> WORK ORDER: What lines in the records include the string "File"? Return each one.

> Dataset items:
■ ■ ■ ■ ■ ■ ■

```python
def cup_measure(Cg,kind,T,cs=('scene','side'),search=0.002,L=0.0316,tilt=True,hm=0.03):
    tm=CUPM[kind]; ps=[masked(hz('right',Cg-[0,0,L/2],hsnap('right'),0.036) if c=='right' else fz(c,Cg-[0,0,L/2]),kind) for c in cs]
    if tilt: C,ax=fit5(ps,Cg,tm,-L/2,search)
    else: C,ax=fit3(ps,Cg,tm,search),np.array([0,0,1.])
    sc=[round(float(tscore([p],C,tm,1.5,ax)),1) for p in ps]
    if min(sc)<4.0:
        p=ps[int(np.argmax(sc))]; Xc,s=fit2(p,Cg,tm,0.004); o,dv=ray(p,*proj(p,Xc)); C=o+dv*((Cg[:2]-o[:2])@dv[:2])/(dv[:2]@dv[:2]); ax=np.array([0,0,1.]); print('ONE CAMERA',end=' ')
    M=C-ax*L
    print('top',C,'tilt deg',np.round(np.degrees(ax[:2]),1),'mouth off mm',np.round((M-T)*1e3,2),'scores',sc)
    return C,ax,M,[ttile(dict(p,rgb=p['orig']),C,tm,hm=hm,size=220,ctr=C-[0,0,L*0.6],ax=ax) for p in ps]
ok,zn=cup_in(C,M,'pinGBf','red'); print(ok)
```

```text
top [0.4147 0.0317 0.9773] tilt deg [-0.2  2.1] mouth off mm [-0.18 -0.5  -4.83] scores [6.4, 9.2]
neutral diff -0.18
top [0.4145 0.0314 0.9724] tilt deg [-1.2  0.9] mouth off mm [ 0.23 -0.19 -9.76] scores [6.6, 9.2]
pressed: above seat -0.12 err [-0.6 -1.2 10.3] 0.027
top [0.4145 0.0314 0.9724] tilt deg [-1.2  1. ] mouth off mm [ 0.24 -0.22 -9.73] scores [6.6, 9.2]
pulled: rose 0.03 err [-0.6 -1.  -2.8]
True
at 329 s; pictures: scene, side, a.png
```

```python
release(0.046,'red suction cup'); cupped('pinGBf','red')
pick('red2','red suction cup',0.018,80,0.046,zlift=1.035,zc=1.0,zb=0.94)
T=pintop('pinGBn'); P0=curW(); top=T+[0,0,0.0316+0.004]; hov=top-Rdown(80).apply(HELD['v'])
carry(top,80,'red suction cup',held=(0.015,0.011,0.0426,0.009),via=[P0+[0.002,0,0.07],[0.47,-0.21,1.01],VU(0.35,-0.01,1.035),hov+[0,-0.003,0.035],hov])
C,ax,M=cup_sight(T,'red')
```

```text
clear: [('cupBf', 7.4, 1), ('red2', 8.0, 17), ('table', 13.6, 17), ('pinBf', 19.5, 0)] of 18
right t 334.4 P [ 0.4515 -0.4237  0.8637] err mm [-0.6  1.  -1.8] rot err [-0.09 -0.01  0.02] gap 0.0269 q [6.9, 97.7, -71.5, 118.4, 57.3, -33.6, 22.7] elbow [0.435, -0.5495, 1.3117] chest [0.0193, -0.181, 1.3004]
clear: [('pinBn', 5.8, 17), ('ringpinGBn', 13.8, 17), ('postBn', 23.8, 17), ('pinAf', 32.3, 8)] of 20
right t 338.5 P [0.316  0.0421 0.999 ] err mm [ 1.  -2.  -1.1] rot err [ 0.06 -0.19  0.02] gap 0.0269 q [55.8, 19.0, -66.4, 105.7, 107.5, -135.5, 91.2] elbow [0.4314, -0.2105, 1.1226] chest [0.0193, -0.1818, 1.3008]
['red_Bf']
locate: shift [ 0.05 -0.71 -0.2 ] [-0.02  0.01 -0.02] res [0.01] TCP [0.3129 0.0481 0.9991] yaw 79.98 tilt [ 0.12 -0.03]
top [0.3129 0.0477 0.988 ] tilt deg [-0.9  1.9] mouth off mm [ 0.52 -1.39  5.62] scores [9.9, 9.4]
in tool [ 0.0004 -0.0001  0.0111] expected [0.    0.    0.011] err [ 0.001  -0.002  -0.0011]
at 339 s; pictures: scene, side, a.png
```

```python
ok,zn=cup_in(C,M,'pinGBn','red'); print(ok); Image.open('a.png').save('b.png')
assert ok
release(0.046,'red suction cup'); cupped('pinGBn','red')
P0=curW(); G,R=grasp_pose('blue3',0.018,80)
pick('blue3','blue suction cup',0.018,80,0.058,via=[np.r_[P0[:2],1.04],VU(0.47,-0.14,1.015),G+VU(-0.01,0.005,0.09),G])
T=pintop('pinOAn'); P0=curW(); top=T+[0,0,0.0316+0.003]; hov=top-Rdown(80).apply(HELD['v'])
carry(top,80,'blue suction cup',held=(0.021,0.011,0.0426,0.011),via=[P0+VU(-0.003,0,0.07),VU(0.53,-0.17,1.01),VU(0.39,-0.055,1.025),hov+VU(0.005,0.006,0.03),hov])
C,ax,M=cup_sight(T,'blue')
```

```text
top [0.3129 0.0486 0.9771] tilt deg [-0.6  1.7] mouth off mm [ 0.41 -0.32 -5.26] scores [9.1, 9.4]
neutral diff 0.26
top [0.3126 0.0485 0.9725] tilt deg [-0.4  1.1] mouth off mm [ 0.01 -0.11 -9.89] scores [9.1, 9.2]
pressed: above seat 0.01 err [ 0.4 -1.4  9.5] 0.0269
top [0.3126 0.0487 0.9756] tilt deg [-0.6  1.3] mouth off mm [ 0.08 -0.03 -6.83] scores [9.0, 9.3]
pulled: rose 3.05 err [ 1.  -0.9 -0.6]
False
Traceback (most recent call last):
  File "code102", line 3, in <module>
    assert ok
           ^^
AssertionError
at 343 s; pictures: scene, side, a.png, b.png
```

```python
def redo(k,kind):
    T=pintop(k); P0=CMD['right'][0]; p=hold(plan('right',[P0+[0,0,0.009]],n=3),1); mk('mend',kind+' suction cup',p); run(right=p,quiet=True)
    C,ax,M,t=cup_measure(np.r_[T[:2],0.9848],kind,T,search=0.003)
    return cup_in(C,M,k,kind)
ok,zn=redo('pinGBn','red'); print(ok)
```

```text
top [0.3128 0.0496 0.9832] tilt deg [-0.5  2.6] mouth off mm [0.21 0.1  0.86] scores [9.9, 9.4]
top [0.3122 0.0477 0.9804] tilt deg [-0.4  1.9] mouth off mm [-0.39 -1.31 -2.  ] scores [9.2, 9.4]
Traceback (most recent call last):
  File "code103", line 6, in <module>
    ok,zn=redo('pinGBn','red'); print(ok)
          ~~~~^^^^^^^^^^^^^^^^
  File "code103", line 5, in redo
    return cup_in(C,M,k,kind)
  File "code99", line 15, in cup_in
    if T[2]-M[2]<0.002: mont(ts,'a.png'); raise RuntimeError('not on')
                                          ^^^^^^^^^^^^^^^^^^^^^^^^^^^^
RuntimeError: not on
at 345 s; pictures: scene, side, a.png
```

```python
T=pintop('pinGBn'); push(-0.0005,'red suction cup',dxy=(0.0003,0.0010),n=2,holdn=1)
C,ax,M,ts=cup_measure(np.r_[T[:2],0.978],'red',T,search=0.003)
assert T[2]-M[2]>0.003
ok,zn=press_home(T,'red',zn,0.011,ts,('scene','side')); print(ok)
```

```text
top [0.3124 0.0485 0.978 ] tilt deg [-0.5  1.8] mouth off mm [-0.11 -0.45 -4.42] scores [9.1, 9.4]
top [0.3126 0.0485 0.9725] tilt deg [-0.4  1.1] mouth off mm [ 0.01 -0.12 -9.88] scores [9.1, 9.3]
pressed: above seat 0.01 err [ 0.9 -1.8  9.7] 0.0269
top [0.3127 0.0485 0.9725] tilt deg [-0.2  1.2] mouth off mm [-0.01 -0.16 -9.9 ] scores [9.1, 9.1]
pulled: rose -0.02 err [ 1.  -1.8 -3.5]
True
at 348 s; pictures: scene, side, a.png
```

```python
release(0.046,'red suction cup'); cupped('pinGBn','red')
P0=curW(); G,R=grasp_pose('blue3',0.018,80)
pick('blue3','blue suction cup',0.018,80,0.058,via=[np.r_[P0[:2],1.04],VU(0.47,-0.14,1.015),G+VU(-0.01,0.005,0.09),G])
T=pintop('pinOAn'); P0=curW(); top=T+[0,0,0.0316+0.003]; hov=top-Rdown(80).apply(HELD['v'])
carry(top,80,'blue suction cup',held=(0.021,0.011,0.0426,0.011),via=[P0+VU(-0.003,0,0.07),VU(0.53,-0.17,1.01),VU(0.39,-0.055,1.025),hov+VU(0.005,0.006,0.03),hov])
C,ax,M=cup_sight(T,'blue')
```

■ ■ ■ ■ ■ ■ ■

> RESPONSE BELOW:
  File "code102", line 3, in <module>
  File "code103", line 6, in <module>
  File "code103", line 5, in redo
  File "code99", line 15, in cup_in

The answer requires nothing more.